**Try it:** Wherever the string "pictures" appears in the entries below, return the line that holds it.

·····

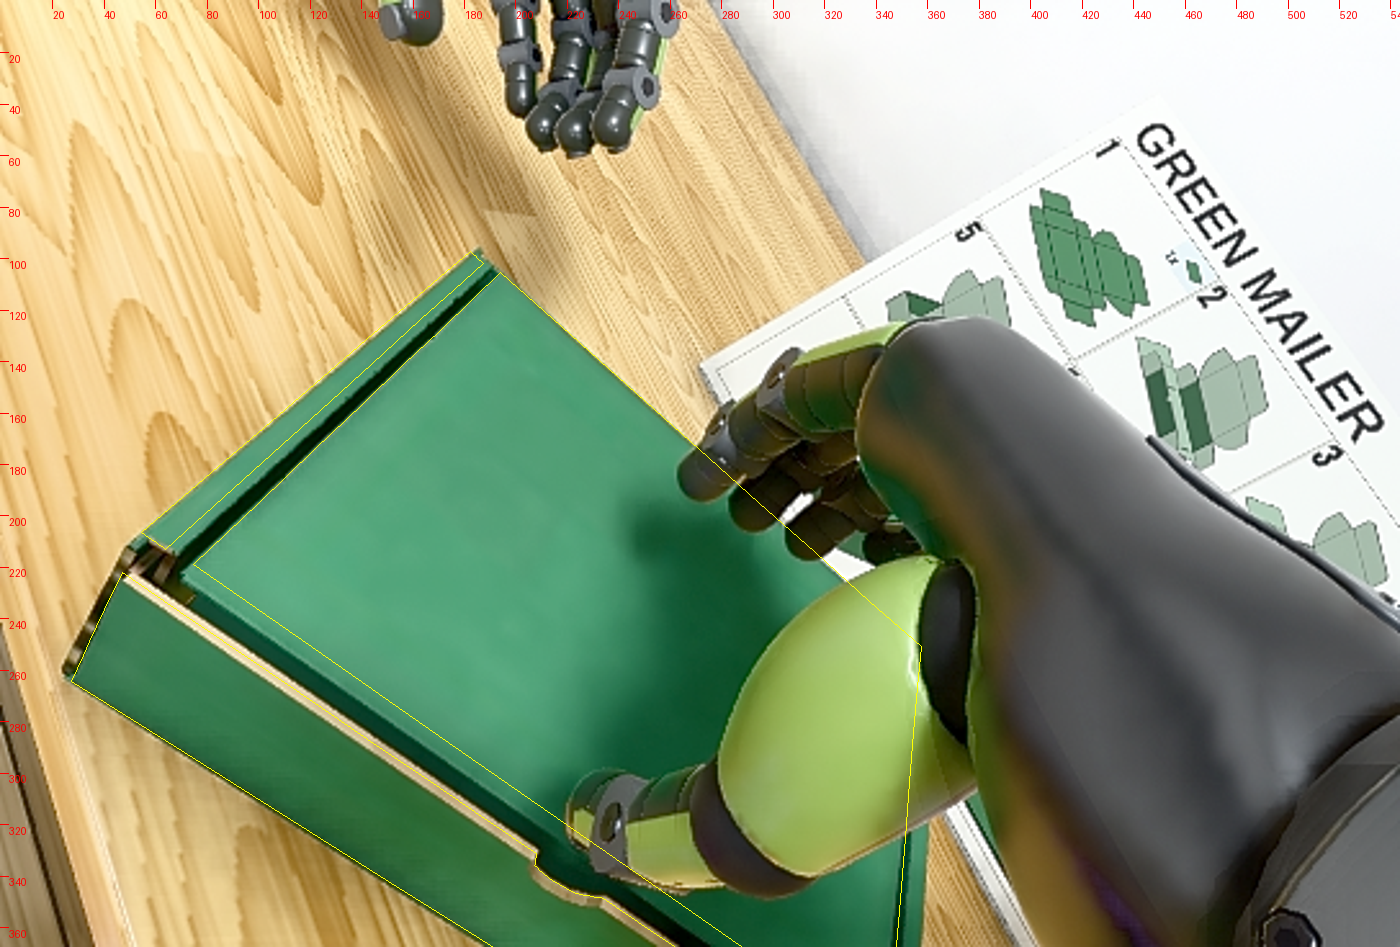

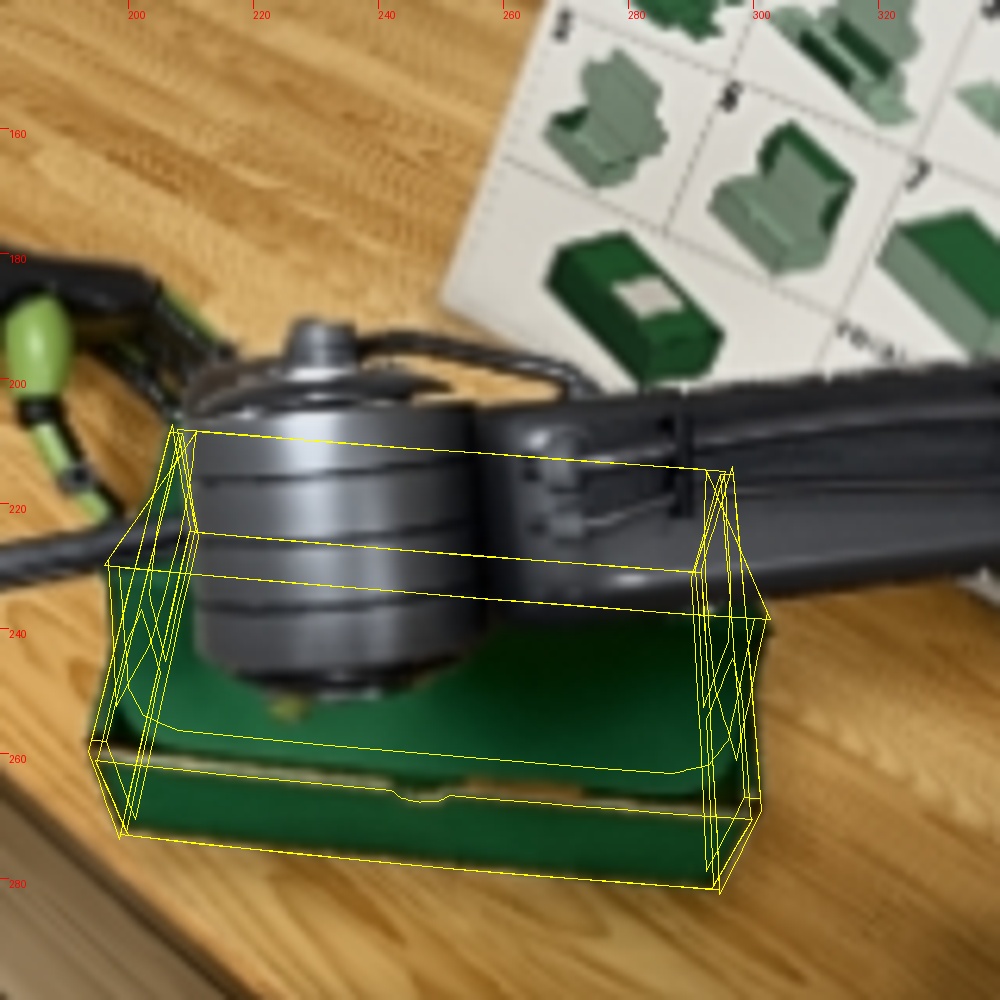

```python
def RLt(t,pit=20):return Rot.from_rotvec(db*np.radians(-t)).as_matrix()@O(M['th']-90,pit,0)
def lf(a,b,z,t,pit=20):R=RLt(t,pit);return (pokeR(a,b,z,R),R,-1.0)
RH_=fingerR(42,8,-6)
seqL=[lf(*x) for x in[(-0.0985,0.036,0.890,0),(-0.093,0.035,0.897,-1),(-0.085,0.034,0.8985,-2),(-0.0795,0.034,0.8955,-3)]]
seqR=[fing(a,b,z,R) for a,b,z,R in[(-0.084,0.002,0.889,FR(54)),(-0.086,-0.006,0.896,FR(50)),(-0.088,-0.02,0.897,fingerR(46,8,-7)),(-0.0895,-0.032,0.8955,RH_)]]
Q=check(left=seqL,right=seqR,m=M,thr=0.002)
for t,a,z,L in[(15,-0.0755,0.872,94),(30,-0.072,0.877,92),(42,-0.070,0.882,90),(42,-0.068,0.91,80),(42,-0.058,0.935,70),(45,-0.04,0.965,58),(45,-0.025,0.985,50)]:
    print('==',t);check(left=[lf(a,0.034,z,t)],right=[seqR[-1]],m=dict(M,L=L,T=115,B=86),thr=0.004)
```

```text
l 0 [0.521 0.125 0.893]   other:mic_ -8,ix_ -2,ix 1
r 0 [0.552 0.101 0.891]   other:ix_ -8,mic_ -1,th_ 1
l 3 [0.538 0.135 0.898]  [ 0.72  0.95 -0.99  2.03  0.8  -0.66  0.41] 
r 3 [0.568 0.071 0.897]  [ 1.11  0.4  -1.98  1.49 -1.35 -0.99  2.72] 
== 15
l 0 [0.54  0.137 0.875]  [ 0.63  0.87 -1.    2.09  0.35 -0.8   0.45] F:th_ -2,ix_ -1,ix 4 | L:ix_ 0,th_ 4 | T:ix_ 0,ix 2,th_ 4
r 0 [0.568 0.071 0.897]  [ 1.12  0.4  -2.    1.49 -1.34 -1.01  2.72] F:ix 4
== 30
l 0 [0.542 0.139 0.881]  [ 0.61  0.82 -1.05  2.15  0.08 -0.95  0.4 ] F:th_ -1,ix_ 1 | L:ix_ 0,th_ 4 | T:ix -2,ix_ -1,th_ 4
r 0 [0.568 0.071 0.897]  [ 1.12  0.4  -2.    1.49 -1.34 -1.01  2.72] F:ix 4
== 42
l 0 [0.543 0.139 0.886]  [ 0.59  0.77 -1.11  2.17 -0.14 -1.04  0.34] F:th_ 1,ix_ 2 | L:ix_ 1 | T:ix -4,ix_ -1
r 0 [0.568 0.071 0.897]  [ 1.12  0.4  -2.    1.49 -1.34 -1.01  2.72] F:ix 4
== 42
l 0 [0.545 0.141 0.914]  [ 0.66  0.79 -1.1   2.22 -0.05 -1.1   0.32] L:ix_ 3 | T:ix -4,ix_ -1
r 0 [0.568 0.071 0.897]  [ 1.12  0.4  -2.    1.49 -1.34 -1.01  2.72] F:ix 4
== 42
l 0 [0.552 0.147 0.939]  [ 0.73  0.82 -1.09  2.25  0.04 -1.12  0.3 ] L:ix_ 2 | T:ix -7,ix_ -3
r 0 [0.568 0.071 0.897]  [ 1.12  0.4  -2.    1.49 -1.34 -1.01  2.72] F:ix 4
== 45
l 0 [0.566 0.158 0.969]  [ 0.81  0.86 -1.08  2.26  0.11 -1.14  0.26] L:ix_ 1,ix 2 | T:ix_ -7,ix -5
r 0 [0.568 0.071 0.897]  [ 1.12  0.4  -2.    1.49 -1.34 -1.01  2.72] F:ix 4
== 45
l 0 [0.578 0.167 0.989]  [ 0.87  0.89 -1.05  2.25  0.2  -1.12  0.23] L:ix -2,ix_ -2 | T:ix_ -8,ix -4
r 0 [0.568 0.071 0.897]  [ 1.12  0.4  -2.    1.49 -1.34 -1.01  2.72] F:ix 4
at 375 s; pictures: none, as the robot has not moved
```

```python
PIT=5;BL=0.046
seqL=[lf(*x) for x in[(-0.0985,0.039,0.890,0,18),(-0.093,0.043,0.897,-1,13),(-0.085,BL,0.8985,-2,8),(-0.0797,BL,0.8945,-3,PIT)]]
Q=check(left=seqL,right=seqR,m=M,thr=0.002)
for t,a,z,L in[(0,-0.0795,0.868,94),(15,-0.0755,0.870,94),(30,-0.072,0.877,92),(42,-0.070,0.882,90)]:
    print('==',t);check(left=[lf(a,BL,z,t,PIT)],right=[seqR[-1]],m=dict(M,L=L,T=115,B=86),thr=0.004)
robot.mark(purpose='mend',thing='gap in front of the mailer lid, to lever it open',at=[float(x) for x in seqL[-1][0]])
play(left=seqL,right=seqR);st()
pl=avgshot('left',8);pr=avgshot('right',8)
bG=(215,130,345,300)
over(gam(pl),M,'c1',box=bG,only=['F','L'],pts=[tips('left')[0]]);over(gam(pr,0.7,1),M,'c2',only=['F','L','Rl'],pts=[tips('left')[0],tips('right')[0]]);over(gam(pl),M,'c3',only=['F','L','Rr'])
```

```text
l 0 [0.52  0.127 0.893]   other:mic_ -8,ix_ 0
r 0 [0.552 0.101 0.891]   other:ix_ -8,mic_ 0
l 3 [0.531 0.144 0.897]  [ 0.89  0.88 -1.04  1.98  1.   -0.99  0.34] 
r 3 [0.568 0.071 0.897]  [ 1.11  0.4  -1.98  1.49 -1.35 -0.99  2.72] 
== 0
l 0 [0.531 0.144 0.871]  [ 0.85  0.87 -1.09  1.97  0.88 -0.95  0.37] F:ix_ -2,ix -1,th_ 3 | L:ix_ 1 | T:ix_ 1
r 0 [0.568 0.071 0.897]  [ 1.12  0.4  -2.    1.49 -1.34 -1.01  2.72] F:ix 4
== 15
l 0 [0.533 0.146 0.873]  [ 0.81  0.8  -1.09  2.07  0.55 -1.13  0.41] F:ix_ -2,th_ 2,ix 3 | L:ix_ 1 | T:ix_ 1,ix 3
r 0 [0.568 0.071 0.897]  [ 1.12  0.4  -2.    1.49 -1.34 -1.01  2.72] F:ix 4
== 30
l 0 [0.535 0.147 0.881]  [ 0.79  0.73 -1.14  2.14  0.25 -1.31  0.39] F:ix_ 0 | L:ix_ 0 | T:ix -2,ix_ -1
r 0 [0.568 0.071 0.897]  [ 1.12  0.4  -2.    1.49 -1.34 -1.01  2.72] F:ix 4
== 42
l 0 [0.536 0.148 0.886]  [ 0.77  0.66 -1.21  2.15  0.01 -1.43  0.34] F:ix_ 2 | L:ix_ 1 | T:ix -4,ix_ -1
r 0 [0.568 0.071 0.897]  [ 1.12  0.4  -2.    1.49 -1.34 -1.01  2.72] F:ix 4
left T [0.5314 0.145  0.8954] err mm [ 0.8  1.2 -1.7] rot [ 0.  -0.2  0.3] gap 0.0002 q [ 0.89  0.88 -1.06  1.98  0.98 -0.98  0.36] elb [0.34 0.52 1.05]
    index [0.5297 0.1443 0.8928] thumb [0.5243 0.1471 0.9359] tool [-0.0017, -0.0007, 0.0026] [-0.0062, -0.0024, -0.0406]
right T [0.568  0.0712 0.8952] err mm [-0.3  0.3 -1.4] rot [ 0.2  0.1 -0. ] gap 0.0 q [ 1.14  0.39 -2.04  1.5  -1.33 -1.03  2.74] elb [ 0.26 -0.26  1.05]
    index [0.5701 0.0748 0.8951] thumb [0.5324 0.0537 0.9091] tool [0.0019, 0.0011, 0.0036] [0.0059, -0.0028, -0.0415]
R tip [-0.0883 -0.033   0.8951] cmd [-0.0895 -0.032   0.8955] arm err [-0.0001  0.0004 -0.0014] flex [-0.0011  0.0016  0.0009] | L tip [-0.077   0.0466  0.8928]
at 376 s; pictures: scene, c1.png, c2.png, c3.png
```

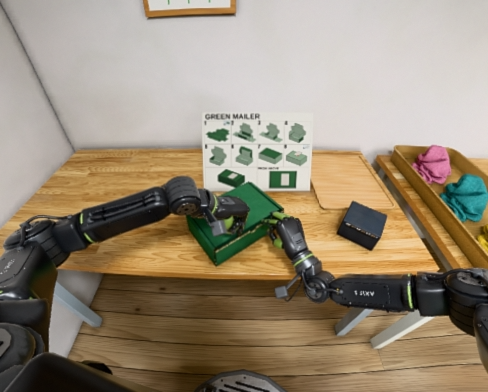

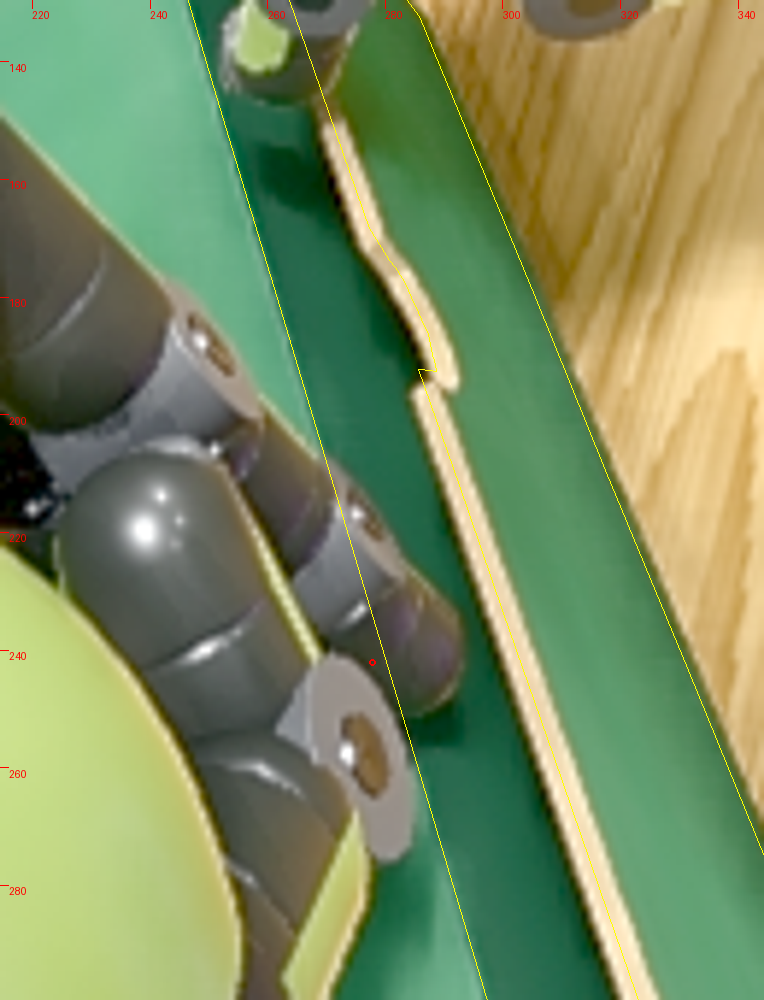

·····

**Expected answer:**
at 375 s; pictures: none, as the robot has not moved
at 376 s; pictures: scene, c1.png, c2.png, c3.png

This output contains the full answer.